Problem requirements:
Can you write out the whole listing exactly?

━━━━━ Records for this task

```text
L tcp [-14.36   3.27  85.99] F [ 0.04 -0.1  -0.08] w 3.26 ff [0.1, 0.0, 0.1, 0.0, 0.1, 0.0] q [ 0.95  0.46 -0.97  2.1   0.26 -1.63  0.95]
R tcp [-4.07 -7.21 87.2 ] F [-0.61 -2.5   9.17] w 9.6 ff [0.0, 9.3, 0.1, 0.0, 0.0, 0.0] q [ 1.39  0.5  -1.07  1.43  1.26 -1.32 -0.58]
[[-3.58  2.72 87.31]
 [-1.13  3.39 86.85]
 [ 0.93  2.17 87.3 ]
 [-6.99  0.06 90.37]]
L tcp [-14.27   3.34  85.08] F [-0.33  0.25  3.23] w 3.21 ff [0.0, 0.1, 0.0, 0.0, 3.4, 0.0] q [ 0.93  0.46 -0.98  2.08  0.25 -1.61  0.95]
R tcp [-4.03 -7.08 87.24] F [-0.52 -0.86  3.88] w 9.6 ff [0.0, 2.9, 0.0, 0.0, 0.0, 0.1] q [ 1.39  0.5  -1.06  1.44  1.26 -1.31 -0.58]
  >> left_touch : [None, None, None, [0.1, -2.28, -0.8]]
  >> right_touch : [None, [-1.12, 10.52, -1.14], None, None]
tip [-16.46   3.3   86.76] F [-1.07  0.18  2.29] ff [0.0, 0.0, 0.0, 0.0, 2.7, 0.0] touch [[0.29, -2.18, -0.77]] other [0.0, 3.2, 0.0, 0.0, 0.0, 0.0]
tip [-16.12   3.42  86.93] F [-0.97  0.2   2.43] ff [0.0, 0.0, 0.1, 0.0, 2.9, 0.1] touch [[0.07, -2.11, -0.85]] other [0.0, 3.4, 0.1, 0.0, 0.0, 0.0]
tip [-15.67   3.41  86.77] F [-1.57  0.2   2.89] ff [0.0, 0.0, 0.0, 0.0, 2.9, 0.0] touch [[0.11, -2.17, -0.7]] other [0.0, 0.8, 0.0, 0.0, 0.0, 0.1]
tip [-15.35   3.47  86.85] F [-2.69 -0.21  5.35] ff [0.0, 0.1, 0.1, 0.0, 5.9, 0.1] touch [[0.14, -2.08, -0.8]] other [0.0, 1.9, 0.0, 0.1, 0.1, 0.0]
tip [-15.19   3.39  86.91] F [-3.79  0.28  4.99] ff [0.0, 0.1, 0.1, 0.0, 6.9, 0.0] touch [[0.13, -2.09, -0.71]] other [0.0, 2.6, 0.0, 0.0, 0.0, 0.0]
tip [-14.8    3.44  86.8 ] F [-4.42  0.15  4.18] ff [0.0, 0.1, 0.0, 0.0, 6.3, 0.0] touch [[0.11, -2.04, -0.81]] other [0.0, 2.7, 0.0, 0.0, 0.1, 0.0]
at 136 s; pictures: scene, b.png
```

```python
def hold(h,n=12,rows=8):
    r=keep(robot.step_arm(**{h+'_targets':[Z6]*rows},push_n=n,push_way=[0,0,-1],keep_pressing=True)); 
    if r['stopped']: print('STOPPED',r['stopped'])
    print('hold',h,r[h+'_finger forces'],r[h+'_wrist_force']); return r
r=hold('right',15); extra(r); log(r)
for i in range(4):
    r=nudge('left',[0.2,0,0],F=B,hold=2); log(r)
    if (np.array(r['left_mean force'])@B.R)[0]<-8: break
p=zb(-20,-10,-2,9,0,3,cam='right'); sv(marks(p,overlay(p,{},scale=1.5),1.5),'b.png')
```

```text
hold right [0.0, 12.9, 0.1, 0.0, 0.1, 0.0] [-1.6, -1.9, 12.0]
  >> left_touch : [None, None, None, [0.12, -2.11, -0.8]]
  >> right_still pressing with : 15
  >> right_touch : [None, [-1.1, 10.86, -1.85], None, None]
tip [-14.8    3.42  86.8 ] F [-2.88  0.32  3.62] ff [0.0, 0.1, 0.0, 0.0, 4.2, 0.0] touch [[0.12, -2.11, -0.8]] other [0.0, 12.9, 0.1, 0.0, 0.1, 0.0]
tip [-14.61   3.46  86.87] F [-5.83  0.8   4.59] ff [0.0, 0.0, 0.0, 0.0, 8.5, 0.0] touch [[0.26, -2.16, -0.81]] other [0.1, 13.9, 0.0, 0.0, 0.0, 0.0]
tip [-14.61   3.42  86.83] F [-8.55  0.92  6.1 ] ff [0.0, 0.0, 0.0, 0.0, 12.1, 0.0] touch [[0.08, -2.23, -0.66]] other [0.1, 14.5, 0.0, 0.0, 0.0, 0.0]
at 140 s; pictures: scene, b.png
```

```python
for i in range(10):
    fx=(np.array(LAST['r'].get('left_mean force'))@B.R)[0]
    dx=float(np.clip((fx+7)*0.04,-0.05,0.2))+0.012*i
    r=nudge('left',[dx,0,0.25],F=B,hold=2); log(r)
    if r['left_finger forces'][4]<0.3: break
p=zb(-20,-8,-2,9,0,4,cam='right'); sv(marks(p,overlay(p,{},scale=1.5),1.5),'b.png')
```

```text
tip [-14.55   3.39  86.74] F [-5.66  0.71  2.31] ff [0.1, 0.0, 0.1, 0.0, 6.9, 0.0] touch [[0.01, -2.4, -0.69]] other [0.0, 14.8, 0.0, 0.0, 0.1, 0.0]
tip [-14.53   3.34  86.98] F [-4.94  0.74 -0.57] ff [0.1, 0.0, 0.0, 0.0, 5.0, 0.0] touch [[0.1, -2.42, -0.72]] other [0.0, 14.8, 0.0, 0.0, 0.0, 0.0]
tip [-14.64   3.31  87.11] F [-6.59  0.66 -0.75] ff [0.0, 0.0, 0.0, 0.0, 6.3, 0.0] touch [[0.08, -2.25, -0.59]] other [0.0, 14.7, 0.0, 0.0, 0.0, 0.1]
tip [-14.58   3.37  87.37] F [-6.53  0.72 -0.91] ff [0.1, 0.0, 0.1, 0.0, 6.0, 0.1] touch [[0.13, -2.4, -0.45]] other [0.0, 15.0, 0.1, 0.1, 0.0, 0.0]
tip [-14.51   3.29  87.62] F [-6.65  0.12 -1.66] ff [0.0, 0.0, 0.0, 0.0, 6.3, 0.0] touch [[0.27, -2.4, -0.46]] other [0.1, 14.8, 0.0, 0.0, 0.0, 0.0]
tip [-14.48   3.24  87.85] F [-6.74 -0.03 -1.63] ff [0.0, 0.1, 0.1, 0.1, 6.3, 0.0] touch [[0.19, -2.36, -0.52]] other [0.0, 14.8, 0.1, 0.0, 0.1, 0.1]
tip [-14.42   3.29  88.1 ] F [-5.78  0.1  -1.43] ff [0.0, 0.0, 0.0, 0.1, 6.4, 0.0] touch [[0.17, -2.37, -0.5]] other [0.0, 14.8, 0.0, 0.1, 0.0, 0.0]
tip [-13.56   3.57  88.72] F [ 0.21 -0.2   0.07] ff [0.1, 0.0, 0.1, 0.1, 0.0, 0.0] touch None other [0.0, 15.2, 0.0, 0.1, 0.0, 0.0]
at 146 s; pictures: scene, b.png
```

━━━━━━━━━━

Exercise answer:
```text
L tcp [-14.36   3.27  85.99] F [ 0.04 -0.1  -0.08] w 3.26 ff [0.1, 0.0, 0.1, 0.0, 0.1, 0.0] q [ 0.95  0.46 -0.97  2.1   0.26 -1.63  0.95]
R tcp [-4.07 -7.21 87.2 ] F [-0.61 -2.5   9.17] w 9.6 ff [0.0, 9.3, 0.1, 0.0, 0.0, 0.0] q [ 1.39  0.5  -1.07  1.43  1.26 -1.32 -0.58]
[[-3.58  2.72 87.31]
 [-1.13  3.39 86.85]
 [ 0.93  2.17 87.3 ]
 [-6.99  0.06 90.37]]
L tcp [-14.27   3.34  85.08] F [-0.33  0.25  3.23] w 3.21 ff [0.0, 0.1, 0.0, 0.0, 3.4, 0.0] q [ 0.93  0.46 -0.98  2.08  0.25 -1.61  0.95]
R tcp [-4.03 -7.08 87.24] F [-0.52 -0.86  3.88] w 9.6 ff [0.0, 2.9, 0.0, 0.0, 0.0, 0.1] q [ 1.39  0.5  -1.06  1.44  1.26 -1.31 -0.58]
  >> left_touch : [None, None, None, [0.1, -2.28, -0.8]]
  >> right_touch : [None, [-1.12, 10.52, -1.14], None, None]
tip [-16.46   3.3   86.76] F [-1.07  0.18  2.29] ff [0.0, 0.0, 0.0, 0.0, 2.7, 0.0] touch [[0.29, -2.18, -0.77]] other [0.0, 3.2, 0.0, 0.0, 0.0, 0.0]
tip [-16.12   3.42  86.93] F [-0.97  0.2   2.43] ff [0.0, 0.0, 0.1, 0.0, 2.9, 0.1] touch [[0.07, -2.11, -0.85]] other [0.0, 3.4, 0.1, 0.0, 0.0, 0.0]
tip [-15.67   3.41  86.77] F [-1.57  0.2   2.89] ff [0.0, 0.0, 0.0, 0.0, 2.9, 0.0] touch [[0.11, -2.17, -0.7]] other [0.0, 0.8, 0.0, 0.0, 0.0, 0.1]
tip [-15.35   3.47  86.85] F [-2.69 -0.21  5.35] ff [0.0, 0.1, 0.1, 0.0, 5.9, 0.1] touch [[0.14, -2.08, -0.8]] other [0.0, 1.9, 0.0, 0.1, 0.1, 0.0]
tip [-15.19   3.39  86.91] F [-3.79  0.28  4.99] ff [0.0, 0.1, 0.1, 0.0, 6.9, 0.0] touch [[0.13, -2.09, -0.71]] other [0.0, 2.6, 0.0, 0.0, 0.0, 0.0]
tip [-14.8    3.44  86.8 ] F [-4.42  0.15  4.18] ff [0.0, 0.1, 0.0, 0.0, 6.3, 0.0] touch [[0.11, -2.04, -0.81]] other [0.0, 2.7, 0.0, 0.0, 0.1, 0.0]
at 136 s; pictures: scene, b.png
```

```python
def hold(h,n=12,rows=8):
    r=keep(robot.step_arm(**{h+'_targets':[Z6]*rows},push_n=n,push_way=[0,0,-1],keep_pressing=True)); 
    if r['stopped']: print('STOPPED',r['stopped'])
    print('hold',h,r[h+'_finger forces'],r[h+'_wrist_force']); return r
r=hold('right',15); extra(r); log(r)
for i in range(4):
    r=nudge('left',[0.2,0,0],F=B,hold=2); log(r)
    if (np.array(r['left_mean force'])@B.R)[0]<-8: break
p=zb(-20,-10,-2,9,0,3,cam='right'); sv(marks(p,overlay(p,{},scale=1.5),1.5),'b.png')
```

```text
hold right [0.0, 12.9, 0.1, 0.0, 0.1, 0.0] [-1.6, -1.9, 12.0]
  >> left_touch : [None, None, None, [0.12, -2.11, -0.8]]
  >> right_still pressing with : 15
  >> right_touch : [None, [-1.1, 10.86, -1.85], None, None]
tip [-14.8    3.42  86.8 ] F [-2.88  0.32  3.62] ff [0.0, 0.1, 0.0, 0.0, 4.2, 0.0] touch [[0.12, -2.11, -0.8]] other [0.0, 12.9, 0.1, 0.0, 0.1, 0.0]
tip [-14.61   3.46  86.87] F [-5.83  0.8   4.59] ff [0.0, 0.0, 0.0, 0.0, 8.5, 0.0] touch [[0.26, -2.16, -0.81]] other [0.1, 13.9, 0.0, 0.0, 0.0, 0.0]
tip [-14.61   3.42  86.83] F [-8.55  0.92  6.1 ] ff [0.0, 0.0, 0.0, 0.0, 12.1, 0.0] touch [[0.08, -2.23, -0.66]] other [0.1, 14.5, 0.0, 0.0, 0.0, 0.0]
at 140 s; pictures: scene, b.png
```

```python
for i in range(10):
    fx=(np.array(LAST['r'].get('left_mean force'))@B.R)[0]
    dx=float(np.clip((fx+7)*0.04,-0.05,0.2))+0.012*i
    r=nudge('left',[dx,0,0.25],F=B,hold=2); log(r)
    if r['left_finger forces'][4]<0.3: break
p=zb(-20,-8,-2,9,0,4,cam='right'); sv(marks(p,overlay(p,{},scale=1.5),1.5),'b.png')
```

```text
tip [-14.55   3.39  86.74] F [-5.66  0.71  2.31] ff [0.1, 0.0, 0.1, 0.0, 6.9, 0.0] touch [[0.01, -2.4, -0.69]] other [0.0, 14.8, 0.0, 0.0, 0.1, 0.0]
tip [-14.53   3.34  86.98] F [-4.94  0.74 -0.57] ff [0.1, 0.0, 0.0, 0.0, 5.0, 0.0] touch [[0.1, -2.42, -0.72]] other [0.0, 14.8, 0.0, 0.0, 0.0, 0.0]
tip [-14.64   3.31  87.11] F [-6.59  0.66 -0.75] ff [0.0, 0.0, 0.0, 0.0, 6.3, 0.0] touch [[0.08, -2.25, -0.59]] other [0.0, 14.7, 0.0, 0.0, 0.0, 0.1]
tip [-14.58   3.37  87.37] F [-6.53  0.72 -0.91] ff [0.1, 0.0, 0.1, 0.0, 6.0, 0.1] touch [[0.13, -2.4, -0.45]] other [0.0, 15.0, 0.1, 0.1, 0.0, 0.0]
tip [-14.51   3.29  87.62] F [-6.65  0.12 -1.66] ff [0.0, 0.0, 0.0, 0.0, 6.3, 0.0] touch [[0.27, -2.4, -0.46]] other [0.1, 14.8, 0.0, 0.0, 0.0, 0.0]
tip [-14.48   3.24  87.85] F [-6.74 -0.03 -1.63] ff [0.0, 0.1, 0.1, 0.1, 6.3, 0.0] touch [[0.19, -2.36, -0.52]] other [0.0, 14.8, 0.1, 0.0, 0.1, 0.1]
tip [-14.42   3.29  88.1 ] F [-5.78  0.1  -1.43] ff [0.0, 0.0, 0.0, 0.1, 6.4, 0.0] touch [[0.17, -2.37, -0.5]] other [0.0, 14.8, 0.0, 0.1, 0.0, 0.0]
tip [-13.56   3.57  88.72] F [ 0.21 -0.2   0.07] ff [0.1, 0.0, 0.1, 0.1, 0.0, 0.0] touch None other [0.0, 15.2, 0.0, 0.1, 0.0, 0.0]
at 146 s; pictures: scene, b.png
```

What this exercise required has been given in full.